I've totally lost track of what you are trying to do. Can you recap,
and possibly post the graph on the web and give us the link?

KBH wrote:

But you replied to the final version and thanks for that...

Now...with each step of the agent around the circle...the rabbit moves ona
line from the agent to the rabbit and away from the agent. So just say that
the rabbit turns away from each new position of the agent. And the rabbit
moves one-fourth the distance that the agent moves...each time that the
rabbit turns away.

And this is a systematic method. The agent keeps moving around the circle
and the rabbit keeps turning away...

The graphics that I have is a coordinate plot and not an animation movement.
But you can find Scratch Plot with google, download it in ten seconds,
install it, and make a file for it with the above data. And the rabbit path
is really nice looking...and I think it has a point to make.

Now with the rabbit path you can scale a tangent line off the path at any
point...knowing that the path runs away from the opposite side...and see
which agent point on the circle produced the rabbit path at that rabbit path
point.

Using your strategy, what is the answer to part 2 of the puzzle?

Dave

 

[KBH]

Dave wrote:

Using your strategy, what is the answer to part 2 of the puzzle?

KBH wrote:

Part 2...what's the fastest speed the agent can run where the rabbit can
still escape ?

Oh...yeah thanks for that.

Well...I have the rabbit escape at an azimuth of 259.25649 when the agent is
at an azimuth of 535. And so the rabbit got out at a azimuth of 619.25649
relative to the agent .

So the agent got around 1.48611 loops but needed to get around 1.72016 loops
to catch the rabbit with this systematic method...

Okay...I have the radius at 10 so the arc distance around the circle is
62.832 . Divide by a agent rate of 4 and that's 15.708 time units for the
agent to go 360 degrees around the circle. So the agent went 535 degrees in
23.3438 time units. But the agent needs to go 619.25649 degrees (or 1.72016
loops) in 23.3438 time units.

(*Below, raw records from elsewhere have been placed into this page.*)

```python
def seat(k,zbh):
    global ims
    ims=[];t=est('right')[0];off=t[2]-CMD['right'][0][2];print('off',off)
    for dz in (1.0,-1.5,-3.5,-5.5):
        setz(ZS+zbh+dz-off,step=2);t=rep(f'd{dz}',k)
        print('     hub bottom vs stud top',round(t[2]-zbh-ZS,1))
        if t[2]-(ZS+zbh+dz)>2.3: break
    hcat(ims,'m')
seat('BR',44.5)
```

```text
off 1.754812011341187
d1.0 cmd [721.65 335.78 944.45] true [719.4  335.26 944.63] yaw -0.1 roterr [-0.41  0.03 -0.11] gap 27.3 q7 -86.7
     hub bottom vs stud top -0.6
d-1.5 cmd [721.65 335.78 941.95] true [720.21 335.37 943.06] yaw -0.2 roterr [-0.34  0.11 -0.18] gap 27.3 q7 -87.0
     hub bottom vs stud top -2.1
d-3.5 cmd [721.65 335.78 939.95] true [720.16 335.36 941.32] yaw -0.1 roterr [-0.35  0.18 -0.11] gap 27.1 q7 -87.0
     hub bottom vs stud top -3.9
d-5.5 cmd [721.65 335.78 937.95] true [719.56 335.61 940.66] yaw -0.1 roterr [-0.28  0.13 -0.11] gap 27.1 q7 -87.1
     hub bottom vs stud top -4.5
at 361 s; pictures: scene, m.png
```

Okay...1.72016 loops * 62.832 circle arc
distance = a distance of 108.0811. Rate * Time = Distance so Rate = 108.0811
/ 23.3438 or a rate of 4.6300 . Tie goes to the runner...

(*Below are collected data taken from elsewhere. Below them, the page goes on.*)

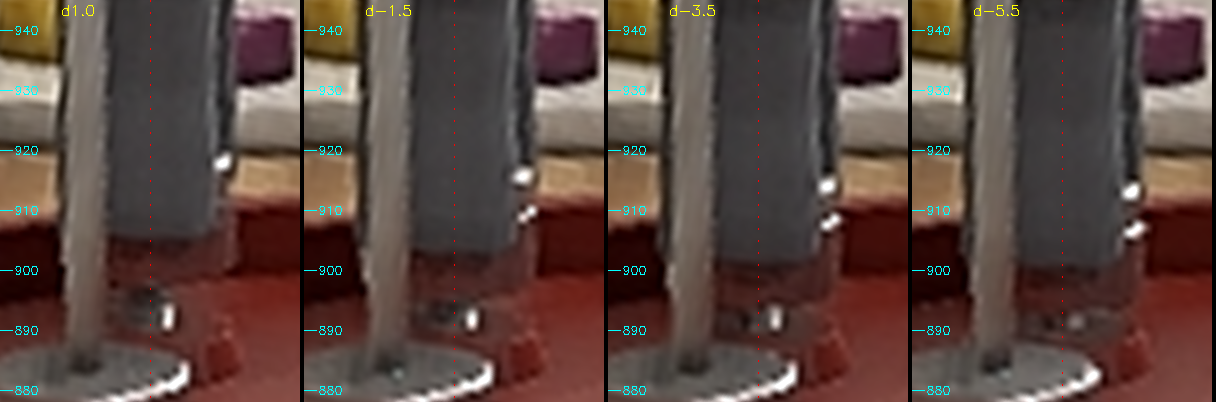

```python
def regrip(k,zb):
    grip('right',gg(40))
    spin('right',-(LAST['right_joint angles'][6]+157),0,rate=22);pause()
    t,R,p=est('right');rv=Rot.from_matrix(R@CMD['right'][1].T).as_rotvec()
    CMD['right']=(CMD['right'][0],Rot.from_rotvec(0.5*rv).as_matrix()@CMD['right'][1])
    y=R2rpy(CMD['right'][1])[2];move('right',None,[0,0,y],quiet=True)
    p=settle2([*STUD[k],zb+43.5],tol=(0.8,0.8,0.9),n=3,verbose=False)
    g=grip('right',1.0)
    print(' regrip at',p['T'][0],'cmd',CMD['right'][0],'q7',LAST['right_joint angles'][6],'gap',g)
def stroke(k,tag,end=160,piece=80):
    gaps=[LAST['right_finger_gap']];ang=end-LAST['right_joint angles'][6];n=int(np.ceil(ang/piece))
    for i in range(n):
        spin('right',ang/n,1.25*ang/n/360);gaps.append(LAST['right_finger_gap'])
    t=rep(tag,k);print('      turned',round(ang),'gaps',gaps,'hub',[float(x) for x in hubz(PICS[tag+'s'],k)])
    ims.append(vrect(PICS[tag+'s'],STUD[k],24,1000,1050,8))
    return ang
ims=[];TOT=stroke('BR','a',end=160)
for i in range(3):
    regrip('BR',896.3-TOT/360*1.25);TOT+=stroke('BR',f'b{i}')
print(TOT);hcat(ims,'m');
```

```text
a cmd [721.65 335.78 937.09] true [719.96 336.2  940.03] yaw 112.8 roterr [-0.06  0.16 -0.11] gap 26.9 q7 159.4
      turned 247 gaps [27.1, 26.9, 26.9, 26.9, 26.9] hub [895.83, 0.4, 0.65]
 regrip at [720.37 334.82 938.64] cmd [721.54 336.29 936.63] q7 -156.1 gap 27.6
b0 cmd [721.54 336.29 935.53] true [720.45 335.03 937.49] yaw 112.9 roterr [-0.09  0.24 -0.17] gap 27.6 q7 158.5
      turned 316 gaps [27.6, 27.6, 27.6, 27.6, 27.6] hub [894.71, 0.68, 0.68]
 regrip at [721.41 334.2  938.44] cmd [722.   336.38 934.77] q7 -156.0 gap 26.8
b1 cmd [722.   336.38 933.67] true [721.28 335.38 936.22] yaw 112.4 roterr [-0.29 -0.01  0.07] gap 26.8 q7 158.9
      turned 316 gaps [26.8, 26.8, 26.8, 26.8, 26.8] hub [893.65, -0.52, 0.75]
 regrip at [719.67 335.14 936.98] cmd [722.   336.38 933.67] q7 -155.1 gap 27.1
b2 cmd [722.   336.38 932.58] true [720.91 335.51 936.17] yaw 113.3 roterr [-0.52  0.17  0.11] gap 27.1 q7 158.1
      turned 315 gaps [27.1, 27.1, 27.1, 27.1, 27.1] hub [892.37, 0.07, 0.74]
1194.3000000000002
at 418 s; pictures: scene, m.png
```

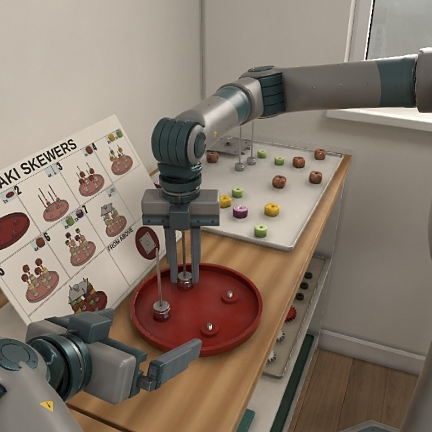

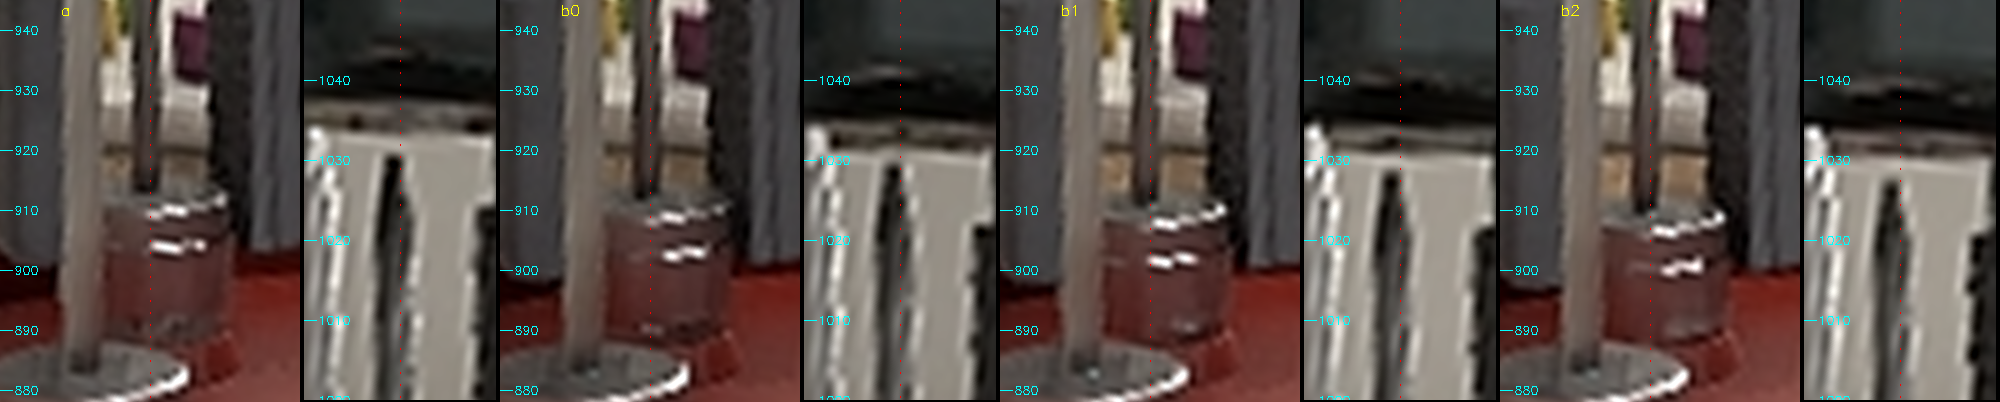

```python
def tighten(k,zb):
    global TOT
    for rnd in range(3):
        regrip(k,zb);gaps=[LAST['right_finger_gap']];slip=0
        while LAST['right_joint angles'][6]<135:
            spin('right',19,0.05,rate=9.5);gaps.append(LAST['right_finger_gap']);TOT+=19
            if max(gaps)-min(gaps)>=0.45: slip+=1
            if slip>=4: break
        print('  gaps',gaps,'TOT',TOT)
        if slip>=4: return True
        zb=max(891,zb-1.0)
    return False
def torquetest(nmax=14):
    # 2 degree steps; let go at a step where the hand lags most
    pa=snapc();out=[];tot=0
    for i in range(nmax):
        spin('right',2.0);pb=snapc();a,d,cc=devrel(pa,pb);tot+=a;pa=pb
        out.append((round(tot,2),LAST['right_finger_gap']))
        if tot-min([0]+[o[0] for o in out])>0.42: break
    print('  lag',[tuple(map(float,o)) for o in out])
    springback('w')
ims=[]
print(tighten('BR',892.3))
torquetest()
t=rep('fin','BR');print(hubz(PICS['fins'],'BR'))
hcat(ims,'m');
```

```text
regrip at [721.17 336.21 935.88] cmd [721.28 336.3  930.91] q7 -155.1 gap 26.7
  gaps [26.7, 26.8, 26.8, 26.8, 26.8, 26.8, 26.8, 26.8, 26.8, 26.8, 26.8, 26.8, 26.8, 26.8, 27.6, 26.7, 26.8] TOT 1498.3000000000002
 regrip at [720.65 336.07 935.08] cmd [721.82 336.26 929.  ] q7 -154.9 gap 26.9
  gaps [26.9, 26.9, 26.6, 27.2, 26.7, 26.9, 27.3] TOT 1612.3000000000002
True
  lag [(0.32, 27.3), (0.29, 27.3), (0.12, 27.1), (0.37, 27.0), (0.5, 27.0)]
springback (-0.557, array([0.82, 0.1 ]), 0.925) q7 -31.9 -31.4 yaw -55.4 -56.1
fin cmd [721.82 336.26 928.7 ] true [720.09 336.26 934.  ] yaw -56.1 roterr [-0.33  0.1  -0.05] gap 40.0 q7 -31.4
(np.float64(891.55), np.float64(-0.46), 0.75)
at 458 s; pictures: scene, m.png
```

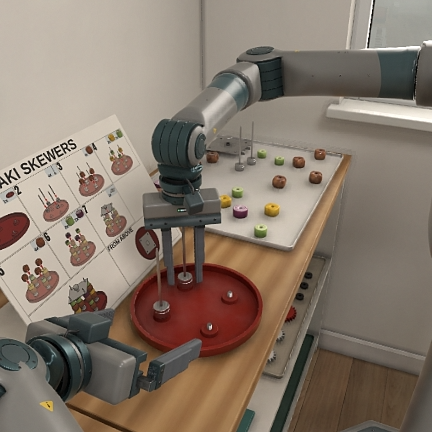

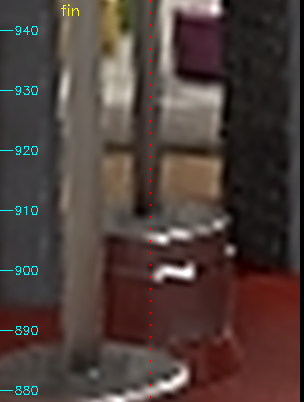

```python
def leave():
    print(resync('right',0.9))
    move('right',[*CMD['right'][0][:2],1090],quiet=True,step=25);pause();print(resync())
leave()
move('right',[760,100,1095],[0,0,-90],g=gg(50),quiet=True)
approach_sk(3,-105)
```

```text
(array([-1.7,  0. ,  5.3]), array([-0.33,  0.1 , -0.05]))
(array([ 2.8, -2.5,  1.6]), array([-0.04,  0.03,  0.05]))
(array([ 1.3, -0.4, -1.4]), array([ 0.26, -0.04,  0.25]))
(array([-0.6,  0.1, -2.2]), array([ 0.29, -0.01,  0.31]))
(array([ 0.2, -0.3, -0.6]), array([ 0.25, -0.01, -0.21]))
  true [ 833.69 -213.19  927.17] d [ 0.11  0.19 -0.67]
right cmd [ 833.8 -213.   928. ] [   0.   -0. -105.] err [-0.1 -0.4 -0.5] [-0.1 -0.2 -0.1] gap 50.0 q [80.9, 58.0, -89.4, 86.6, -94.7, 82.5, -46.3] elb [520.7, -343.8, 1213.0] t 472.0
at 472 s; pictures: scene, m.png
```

But now does the rabbit make the same path with this systematic method ?

Since the agent is moving around the circle faster...the rabbit is making
directional changes at a quicker pace even as the rabbit speed stays the
same. Well the rabbit speed is slower relative to the agent at 21.5983%
verus the previous 25%...so I have to change the rabbit distance (per degree
of agent arc distance) in the KBH Code to 0.037696233 and run the code for
the answer.

And now the rabbit gets out at an agent azimuth of 786 degrees or 2.18333
loops...but the rabbit gets out at about the same spot as before.

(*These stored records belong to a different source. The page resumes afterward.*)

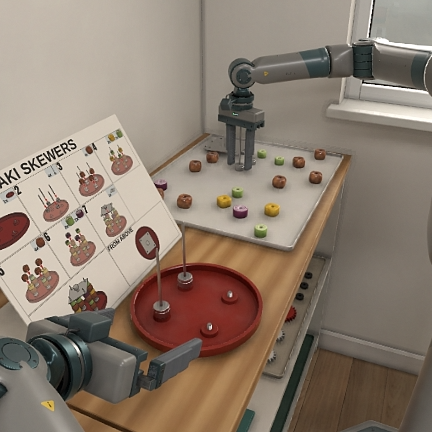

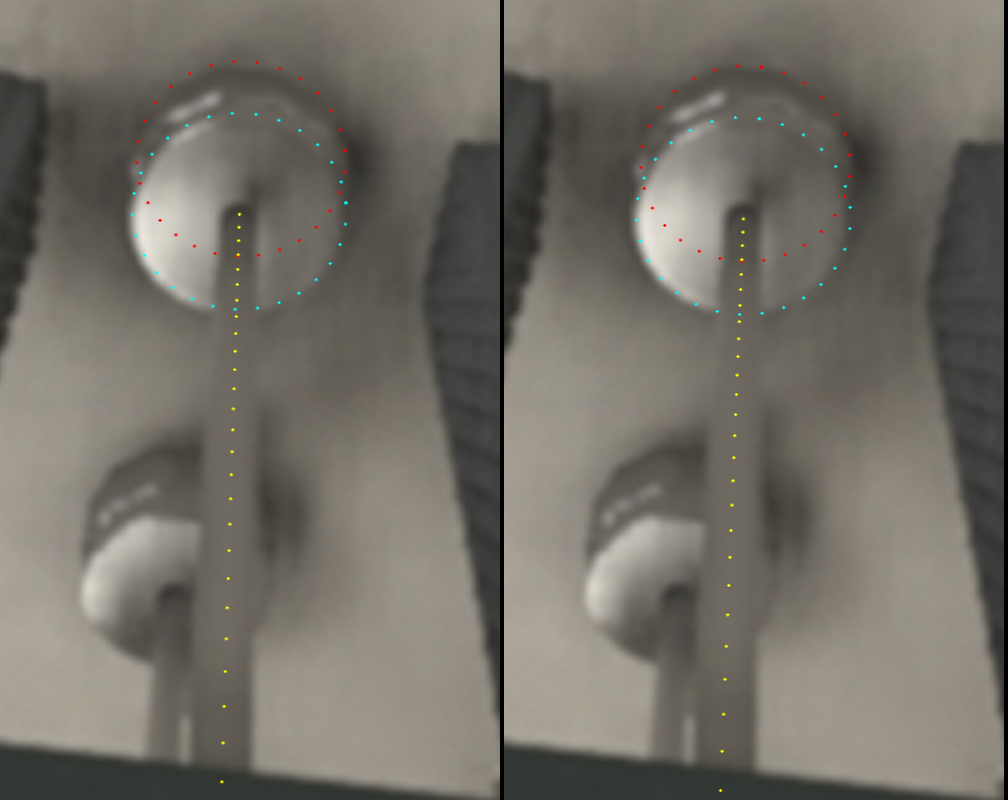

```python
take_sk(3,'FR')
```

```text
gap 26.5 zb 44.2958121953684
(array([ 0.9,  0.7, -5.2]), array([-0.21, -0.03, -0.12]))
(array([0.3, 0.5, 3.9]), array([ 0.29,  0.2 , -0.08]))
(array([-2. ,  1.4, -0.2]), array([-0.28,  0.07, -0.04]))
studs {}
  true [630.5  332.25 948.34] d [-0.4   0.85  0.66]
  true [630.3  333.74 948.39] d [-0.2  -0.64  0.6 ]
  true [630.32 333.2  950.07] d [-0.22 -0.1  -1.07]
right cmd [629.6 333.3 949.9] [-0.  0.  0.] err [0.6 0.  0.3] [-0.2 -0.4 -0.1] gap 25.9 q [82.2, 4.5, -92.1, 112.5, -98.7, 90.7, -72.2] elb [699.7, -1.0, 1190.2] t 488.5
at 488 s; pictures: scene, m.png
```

So I'll just conclude that the rabbit always gets out no matter what the
agent speed ? Or try a slower agent speed ?

I change the rabbit distance (per degree of agent arc distance) to
0.049570229 and the rabbit gets out at an agent azimuth of 468 degrees. And
beginning here the exit coordinates are different than the previous two...

Okay change the rabbit distance (per degree of agent arc distance) to 0.06
and the rabbit gets out at an agent azimuth of 238 degrees.

Okay change the rabbit distance (per degree of agent arc distance) to 0.07
and the rabbit gets out at an agent azimuth of 171 degrees.

Change the rabbit distance (per degree of agent arc distance) to 0.10 and
the rabbit gets out at an agent azimuth of 108 degrees.

Change the rabbit distance (per degree of agent arc distance) to 0.20 and
the rabbit gets out at an agent azimuth of 51 degrees.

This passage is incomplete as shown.